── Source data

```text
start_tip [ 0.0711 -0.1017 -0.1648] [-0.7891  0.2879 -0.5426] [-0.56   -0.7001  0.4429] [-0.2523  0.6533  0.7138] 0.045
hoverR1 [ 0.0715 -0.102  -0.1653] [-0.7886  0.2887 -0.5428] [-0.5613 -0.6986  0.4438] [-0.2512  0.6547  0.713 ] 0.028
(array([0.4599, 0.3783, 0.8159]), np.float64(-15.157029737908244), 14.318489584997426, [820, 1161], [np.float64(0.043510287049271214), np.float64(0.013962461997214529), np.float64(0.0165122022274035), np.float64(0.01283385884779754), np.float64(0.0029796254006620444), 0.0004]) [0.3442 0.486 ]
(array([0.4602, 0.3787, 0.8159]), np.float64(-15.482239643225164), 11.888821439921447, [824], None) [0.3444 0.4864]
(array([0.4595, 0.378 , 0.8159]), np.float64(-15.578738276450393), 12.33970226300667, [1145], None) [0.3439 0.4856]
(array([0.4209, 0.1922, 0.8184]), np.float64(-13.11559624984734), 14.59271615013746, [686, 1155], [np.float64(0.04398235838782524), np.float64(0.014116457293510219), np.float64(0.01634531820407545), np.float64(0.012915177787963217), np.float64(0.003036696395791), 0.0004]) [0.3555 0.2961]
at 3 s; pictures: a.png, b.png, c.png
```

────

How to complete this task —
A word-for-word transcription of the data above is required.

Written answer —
```text
start_tip [ 0.0711 -0.1017 -0.1648] [-0.7891  0.2879 -0.5426] [-0.56   -0.7001  0.4429] [-0.2523  0.6533  0.7138] 0.045
hoverR1 [ 0.0715 -0.102  -0.1653] [-0.7886  0.2887 -0.5428] [-0.5613 -0.6986  0.4438] [-0.2512  0.6547  0.713 ] 0.028
(array([0.4599, 0.3783, 0.8159]), np.float64(-15.157029737908244), 14.318489584997426, [820, 1161], [np.float64(0.043510287049271214), np.float64(0.013962461997214529), np.float64(0.0165122022274035), np.float64(0.01283385884779754), np.float64(0.0029796254006620444), 0.0004]) [0.3442 0.486 ]
(array([0.4602, 0.3787, 0.8159]), np.float64(-15.482239643225164), 11.888821439921447, [824], None) [0.3444 0.4864]
(array([0.4595, 0.378 , 0.8159]), np.float64(-15.578738276450393), 12.33970226300667, [1145], None) [0.3439 0.4856]
(array([0.4209, 0.1922, 0.8184]), np.float64(-13.11559624984734), 14.59271615013746, [686, 1155], [np.float64(0.04398235838782524), np.float64(0.014116457293510219), np.float64(0.01634531820407545), np.float64(0.012915177787963217), np.float64(0.003036696395791), 0.0004]) [0.3555 0.2961]
at 3 s; pictures: a.png, b.png, c.png
```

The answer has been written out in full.